Б. оставил неоконченную драму из времен Бориса Годунова, стихотворные переложения псалмов и молитв, заметки о литературе, в частности о "Мертвых душах" Н. В. Гоголя, переводы научных трудов и много оригинальных работ (большей частью неопубликованных) по вопросам народного хозяйства, статистики, финансов, права, этнографии и др.Интересовался русскими поэтами XVIII в. (М. В. Ломоносовым, И. Ф. Богдановичем, Г. Р. Державиным), продолжал и развивал их одописные традиции. Из поэтов-современников Б. имел контакты с В. А. Жуковским, памяти которого посвятил стихотворение "12 апреля 1862" (к 10-летию со дня смерти поэта), с декабристом В. Ф. Раевским, адресовавшим,, #му дружеские послания в стихах.
Б. был склонен к филологическому экспериментаторству со стиховыми формами. В "Одичалом" виртуозно использует внутреннюю рифмовку, в "Писаниях сумасшедшего" некоторые сбивчивые мысли излагает ритмической прозой, создавая иллюзию скороговорки юродивого, бормочущего заговор или заклинание; интересны опыты описания и батальных сцен (наброски-этюды на темы Крымской войны): "Стащу стопушечные с суши / И в сто узлов пущу бежать". Хоры девушек в неоконченной драме -- опыты фольклорной стилизации. В "Тюремной песни" Б. средствами иносказания создает волнующий патетический пейзаж -- с ковылем, с торжественным закатом: "Светися, красная, светися / В холмах седых, Россия-мать!" Б. смело сочетает, а иногда сталкивает разнородные стили: интонации романтической скорби с характерно классицистическими нотами восторга, пафоса; лексика молитв, торжественных покаяний перемешана с научными (Б.-- астроном, математик) и даже техническими терминами: "Служить бессмертью уповаю, / Хаоса сплавливая гарь", "Страстей нечищенным волненьем..." Примечательна упорная приверженность Б. к традиционной строфической форме -- одическому 10-стишию и его различным видам. Хотя далеко не все рискованные опыты удавались поэту, все же экспериментаторство Б. никогда не выливалось в бездушную и искусственную изощренность, не ослабляло серьезности и трагизма (биографически мотивированного) лучших его произведений.

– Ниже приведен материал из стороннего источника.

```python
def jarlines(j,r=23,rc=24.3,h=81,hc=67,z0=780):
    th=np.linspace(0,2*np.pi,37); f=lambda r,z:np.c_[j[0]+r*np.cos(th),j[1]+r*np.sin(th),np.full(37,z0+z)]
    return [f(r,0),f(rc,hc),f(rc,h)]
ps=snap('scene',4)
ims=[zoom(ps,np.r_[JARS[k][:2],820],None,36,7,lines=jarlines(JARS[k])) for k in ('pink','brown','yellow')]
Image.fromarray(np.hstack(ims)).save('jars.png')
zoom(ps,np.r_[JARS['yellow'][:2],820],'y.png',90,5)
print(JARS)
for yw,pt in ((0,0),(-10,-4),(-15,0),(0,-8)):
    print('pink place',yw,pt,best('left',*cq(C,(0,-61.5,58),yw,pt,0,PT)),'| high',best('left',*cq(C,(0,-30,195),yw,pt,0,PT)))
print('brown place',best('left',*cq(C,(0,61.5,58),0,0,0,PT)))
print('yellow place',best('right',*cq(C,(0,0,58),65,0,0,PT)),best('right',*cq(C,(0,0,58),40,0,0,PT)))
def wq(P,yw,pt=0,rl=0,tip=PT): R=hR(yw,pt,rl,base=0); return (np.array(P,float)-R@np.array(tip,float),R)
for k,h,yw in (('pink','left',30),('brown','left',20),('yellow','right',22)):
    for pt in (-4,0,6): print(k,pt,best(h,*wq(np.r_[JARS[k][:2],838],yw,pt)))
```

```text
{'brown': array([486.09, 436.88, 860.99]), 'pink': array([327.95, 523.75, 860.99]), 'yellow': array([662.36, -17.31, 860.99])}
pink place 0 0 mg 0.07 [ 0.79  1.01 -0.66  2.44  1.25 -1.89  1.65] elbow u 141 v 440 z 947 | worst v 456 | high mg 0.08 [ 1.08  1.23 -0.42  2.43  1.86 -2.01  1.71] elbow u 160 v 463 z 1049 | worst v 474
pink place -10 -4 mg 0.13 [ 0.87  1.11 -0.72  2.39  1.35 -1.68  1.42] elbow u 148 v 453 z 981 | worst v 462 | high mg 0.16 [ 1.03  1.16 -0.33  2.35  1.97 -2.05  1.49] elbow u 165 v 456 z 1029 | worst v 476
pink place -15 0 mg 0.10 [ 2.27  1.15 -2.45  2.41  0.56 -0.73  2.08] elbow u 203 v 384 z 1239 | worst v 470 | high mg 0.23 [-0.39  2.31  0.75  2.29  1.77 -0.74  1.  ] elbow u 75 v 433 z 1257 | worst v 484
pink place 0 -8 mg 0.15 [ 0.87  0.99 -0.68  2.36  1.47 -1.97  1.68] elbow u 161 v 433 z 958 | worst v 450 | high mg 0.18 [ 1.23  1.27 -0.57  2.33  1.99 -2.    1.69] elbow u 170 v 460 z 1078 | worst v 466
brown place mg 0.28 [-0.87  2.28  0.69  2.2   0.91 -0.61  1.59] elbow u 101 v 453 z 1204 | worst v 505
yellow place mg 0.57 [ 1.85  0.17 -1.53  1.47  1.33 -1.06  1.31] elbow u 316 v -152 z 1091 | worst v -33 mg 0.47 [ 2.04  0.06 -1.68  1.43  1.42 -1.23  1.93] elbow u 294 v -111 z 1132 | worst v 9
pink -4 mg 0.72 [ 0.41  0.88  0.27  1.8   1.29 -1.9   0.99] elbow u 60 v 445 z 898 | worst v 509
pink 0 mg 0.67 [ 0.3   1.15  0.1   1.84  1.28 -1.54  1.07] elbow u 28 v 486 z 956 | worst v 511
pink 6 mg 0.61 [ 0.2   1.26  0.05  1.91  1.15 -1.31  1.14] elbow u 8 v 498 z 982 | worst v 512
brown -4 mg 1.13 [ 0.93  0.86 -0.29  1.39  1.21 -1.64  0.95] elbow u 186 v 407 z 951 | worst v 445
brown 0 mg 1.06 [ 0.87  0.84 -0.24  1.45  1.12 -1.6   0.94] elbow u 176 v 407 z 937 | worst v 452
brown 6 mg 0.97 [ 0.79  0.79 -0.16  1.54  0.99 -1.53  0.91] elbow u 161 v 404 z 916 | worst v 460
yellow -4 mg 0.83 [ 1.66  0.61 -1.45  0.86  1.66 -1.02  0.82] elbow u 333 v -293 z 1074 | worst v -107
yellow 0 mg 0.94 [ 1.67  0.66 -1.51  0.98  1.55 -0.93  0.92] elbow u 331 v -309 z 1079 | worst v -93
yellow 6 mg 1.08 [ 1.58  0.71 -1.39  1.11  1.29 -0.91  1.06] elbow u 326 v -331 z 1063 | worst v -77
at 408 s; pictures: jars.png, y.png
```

При жизни и многие годы после смерти Б.-поэт был известен лишь как автор "Одичалого" (опубл. в 1859 г.), ассоциировавшегося в сознании некоторых современников с "Шильонским узником" Дж. Г. Байрона -- В. А. Жуковского. Остальные стихотворения, поэмы, а также письма и отрывки из "Писаний сумасшедшего" публиковались в XX в. и воспринимались как параллели-аналоги к философским построениям Л. Шестова, к теории экзистенциализма (мотивы одиночества, отчужденности, ощущение себя на грани жизни и смерти, обретение внутренней свободы своего "я" как следствие решающего выбора в экстремальной ситуации), хотя исторически экзистенциализм опирался на традиции иных, более известных своих "предшественников" XIX в. В последние годы фигура Б. привлекала также внимание современных писателей: роман Ю. Н. Сбитнева "Частная кара", поэма П. В. Вегина "Non exegi monumentum".